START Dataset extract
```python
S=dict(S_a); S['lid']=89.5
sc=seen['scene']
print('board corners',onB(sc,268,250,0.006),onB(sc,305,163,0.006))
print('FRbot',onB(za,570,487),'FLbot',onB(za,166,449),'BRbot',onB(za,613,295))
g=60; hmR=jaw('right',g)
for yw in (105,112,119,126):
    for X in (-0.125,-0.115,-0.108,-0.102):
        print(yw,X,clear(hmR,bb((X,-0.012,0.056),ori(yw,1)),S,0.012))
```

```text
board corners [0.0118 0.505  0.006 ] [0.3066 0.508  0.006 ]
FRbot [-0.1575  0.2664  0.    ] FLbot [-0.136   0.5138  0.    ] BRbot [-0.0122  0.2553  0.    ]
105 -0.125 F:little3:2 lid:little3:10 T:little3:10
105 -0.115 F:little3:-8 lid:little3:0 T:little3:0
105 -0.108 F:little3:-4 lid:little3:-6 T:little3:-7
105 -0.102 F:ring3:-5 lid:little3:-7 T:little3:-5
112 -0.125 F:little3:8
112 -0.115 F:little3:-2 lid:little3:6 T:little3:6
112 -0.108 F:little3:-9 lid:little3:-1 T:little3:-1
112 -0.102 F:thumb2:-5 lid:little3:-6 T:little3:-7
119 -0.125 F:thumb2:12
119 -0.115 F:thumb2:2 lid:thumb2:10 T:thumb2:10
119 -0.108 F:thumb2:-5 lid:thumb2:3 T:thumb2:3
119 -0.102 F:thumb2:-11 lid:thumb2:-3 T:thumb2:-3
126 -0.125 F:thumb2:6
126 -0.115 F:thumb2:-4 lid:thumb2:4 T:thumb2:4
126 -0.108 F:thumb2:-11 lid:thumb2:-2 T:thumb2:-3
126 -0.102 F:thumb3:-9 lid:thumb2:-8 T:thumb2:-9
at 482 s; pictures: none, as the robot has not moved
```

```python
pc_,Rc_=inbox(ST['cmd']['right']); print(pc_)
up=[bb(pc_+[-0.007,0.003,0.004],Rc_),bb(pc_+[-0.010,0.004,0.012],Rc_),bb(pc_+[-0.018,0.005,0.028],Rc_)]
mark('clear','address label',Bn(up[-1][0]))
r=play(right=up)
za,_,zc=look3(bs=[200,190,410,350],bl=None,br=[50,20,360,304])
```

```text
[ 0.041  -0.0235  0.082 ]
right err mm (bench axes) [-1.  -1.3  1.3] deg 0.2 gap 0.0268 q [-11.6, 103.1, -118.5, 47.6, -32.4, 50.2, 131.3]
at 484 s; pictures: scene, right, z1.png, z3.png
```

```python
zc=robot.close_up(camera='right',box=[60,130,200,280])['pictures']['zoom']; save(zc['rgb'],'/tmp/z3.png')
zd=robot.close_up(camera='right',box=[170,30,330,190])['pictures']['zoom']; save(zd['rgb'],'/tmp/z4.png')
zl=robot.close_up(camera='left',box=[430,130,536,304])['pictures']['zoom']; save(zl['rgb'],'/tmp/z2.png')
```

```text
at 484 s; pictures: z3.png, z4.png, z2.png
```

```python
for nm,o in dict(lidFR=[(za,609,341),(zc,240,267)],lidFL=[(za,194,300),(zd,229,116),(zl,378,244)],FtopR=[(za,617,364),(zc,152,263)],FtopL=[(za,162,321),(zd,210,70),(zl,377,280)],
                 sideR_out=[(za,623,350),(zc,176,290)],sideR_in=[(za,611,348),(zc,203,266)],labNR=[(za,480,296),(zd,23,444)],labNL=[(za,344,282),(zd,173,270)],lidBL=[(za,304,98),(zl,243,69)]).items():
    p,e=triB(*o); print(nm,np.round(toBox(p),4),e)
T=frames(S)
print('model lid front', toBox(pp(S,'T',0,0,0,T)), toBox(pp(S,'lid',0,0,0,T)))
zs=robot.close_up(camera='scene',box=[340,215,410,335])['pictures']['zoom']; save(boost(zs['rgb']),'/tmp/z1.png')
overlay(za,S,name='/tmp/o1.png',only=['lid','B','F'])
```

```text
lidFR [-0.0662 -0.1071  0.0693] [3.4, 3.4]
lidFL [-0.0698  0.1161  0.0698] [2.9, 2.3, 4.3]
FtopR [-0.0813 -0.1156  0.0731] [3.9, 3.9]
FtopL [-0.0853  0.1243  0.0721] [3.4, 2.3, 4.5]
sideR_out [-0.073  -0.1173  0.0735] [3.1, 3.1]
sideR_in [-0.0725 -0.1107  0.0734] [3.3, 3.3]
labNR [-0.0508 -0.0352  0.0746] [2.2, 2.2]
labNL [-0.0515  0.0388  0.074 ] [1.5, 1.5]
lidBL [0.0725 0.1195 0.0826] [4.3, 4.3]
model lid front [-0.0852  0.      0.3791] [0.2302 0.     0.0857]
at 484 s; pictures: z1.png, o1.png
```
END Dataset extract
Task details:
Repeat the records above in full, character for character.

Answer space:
```python
S=dict(S_a); S['lid']=89.5
sc=seen['scene']
print('board corners',onB(sc,268,250,0.006),onB(sc,305,163,0.006))
print('FRbot',onB(za,570,487),'FLbot',onB(za,166,449),'BRbot',onB(za,613,295))
g=60; hmR=jaw('right',g)
for yw in (105,112,119,126):
    for X in (-0.125,-0.115,-0.108,-0.102):
        print(yw,X,clear(hmR,bb((X,-0.012,0.056),ori(yw,1)),S,0.012))
```

```text
board corners [0.0118 0.505  0.006 ] [0.3066 0.508  0.006 ]
FRbot [-0.1575  0.2664  0.    ] FLbot [-0.136   0.5138  0.    ] BRbot [-0.0122  0.2553  0.    ]
105 -0.125 F:little3:2 lid:little3:10 T:little3:10
105 -0.115 F:little3:-8 lid:little3:0 T:little3:0
105 -0.108 F:little3:-4 lid:little3:-6 T:little3:-7
105 -0.102 F:ring3:-5 lid:little3:-7 T:little3:-5
112 -0.125 F:little3:8
112 -0.115 F:little3:-2 lid:little3:6 T:little3:6
112 -0.108 F:little3:-9 lid:little3:-1 T:little3:-1
112 -0.102 F:thumb2:-5 lid:little3:-6 T:little3:-7
119 -0.125 F:thumb2:12
119 -0.115 F:thumb2:2 lid:thumb2:10 T:thumb2:10
119 -0.108 F:thumb2:-5 lid:thumb2:3 T:thumb2:3
119 -0.102 F:thumb2:-11 lid:thumb2:-3 T:thumb2:-3
126 -0.125 F:thumb2:6
126 -0.115 F:thumb2:-4 lid:thumb2:4 T:thumb2:4
126 -0.108 F:thumb2:-11 lid:thumb2:-2 T:thumb2:-3
126 -0.102 F:thumb3:-9 lid:thumb2:-8 T:thumb2:-9
at 482 s; pictures: none, as the robot has not moved
```

```python
pc_,Rc_=inbox(ST['cmd']['right']); print(pc_)
up=[bb(pc_+[-0.007,0.003,0.004],Rc_),bb(pc_+[-0.010,0.004,0.012],Rc_),bb(pc_+[-0.018,0.005,0.028],Rc_)]
mark('clear','address label',Bn(up[-1][0]))
r=play(right=up)
za,_,zc=look3(bs=[200,190,410,350],bl=None,br=[50,20,360,304])
```

```text
[ 0.041  -0.0235  0.082 ]
right err mm (bench axes) [-1.  -1.3  1.3] deg 0.2 gap 0.0268 q [-11.6, 103.1, -118.5, 47.6, -32.4, 50.2, 131.3]
at 484 s; pictures: scene, right, z1.png, z3.png
```

```python
zc=robot.close_up(camera='right',box=[60,130,200,280])['pictures']['zoom']; save(zc['rgb'],'/tmp/z3.png')
zd=robot.close_up(camera='right',box=[170,30,330,190])['pictures']['zoom']; save(zd['rgb'],'/tmp/z4.png')
zl=robot.close_up(camera='left',box=[430,130,536,304])['pictures']['zoom']; save(zl['rgb'],'/tmp/z2.png')
```

```text
at 484 s; pictures: z3.png, z4.png, z2.png
```

```python
for nm,o in dict(lidFR=[(za,609,341),(zc,240,267)],lidFL=[(za,194,300),(zd,229,116),(zl,378,244)],FtopR=[(za,617,364),(zc,152,263)],FtopL=[(za,162,321),(zd,210,70),(zl,377,280)],
                 sideR_out=[(za,623,350),(zc,176,290)],sideR_in=[(za,611,348),(zc,203,266)],labNR=[(za,480,296),(zd,23,444)],labNL=[(za,344,282),(zd,173,270)],lidBL=[(za,304,98),(zl,243,69)]).items():
    p,e=triB(*o); print(nm,np.round(toBox(p),4),e)
T=frames(S)
print('model lid front', toBox(pp(S,'T',0,0,0,T)), toBox(pp(S,'lid',0,0,0,T)))
zs=robot.close_up(camera='scene',box=[340,215,410,335])['pictures']['zoom']; save(boost(zs['rgb']),'/tmp/z1.png')
overlay(za,S,name='/tmp/o1.png',only=['lid','B','F'])
```

```text
lidFR [-0.0662 -0.1071  0.0693] [3.4, 3.4]
lidFL [-0.0698  0.1161  0.0698] [2.9, 2.3, 4.3]
FtopR [-0.0813 -0.1156  0.0731] [3.9, 3.9]
FtopL [-0.0853  0.1243  0.0721] [3.4, 2.3, 4.5]
sideR_out [-0.073  -0.1173  0.0735] [3.1, 3.1]
sideR_in [-0.0725 -0.1107  0.0734] [3.3, 3.3]
labNR [-0.0508 -0.0352  0.0746] [2.2, 2.2]
labNL [-0.0515  0.0388  0.074 ] [1.5, 1.5]
lidBL [0.0725 0.1195 0.0826] [4.3, 4.3]
model lid front [-0.0852  0.      0.3791] [0.2302 0.     0.0857]
at 484 s; pictures: z1.png, o1.png
```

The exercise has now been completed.